Another possibility is that biotechnology itself may come to the aid of organic farmers. Already researchers have developed a way to make genetically enhanced crops sterile, which would limit the spread of transgenes. Other researchers have spliced transgenes into chloroplasts, which are cellular organelles that do not occur in pollen and so cannot spread. It might turn out that technical fixes like these make biotech farmers the low cost avoiders in this case and thus shift the balance in favor of organic farmers' claims. You'd think organic farmers would be clamoring for such technical fixes, but so far as I know they have remained silent on this issue.
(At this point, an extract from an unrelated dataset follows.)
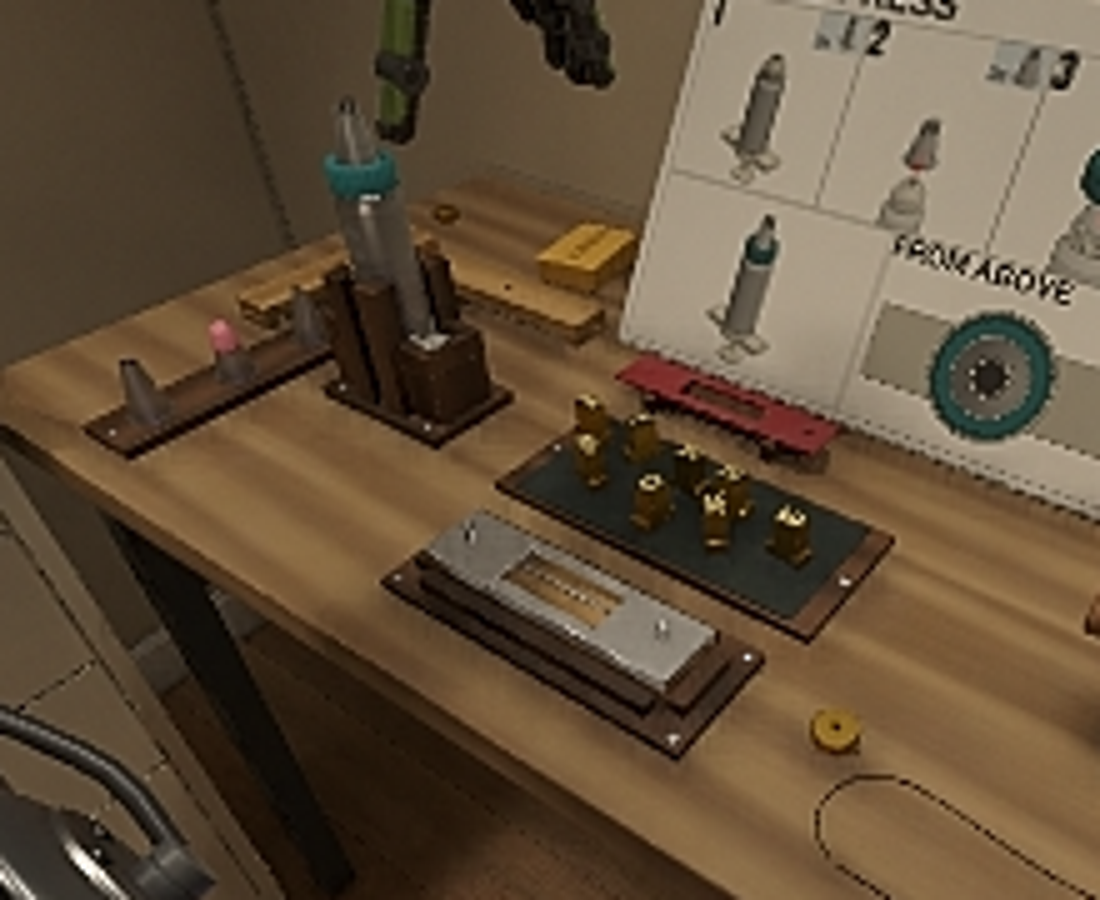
Kershen suggests that organic farmers could be viewed as another special interest group asking the government to shield it from competition. "Organic farmers are afraid that their markets and their high profit margins will disappear in the next 15 years," he says. Transgenic farming is already matching or beating what can be achieved environmentally by organic farming. Today's transgenic crops use less pesticide, cause less fertilizer runoff into waterways, and reduce soil erosion. And researchers are planning to give biotech crops a nutritional content superior to those of conventional or organic varieties. "Once consumers realize that transgenic crops are as good or better nutritionally, and are as environmentally friendly as or even more environmentally friendly than organic crops," predicts Kershen, "they'll stop buying organic."

According to this view, when organic farmers demand protection of their property, they are really demanding protection of their profits. I hope that is not what the very pleasant and earnest Robert Quinn is up to.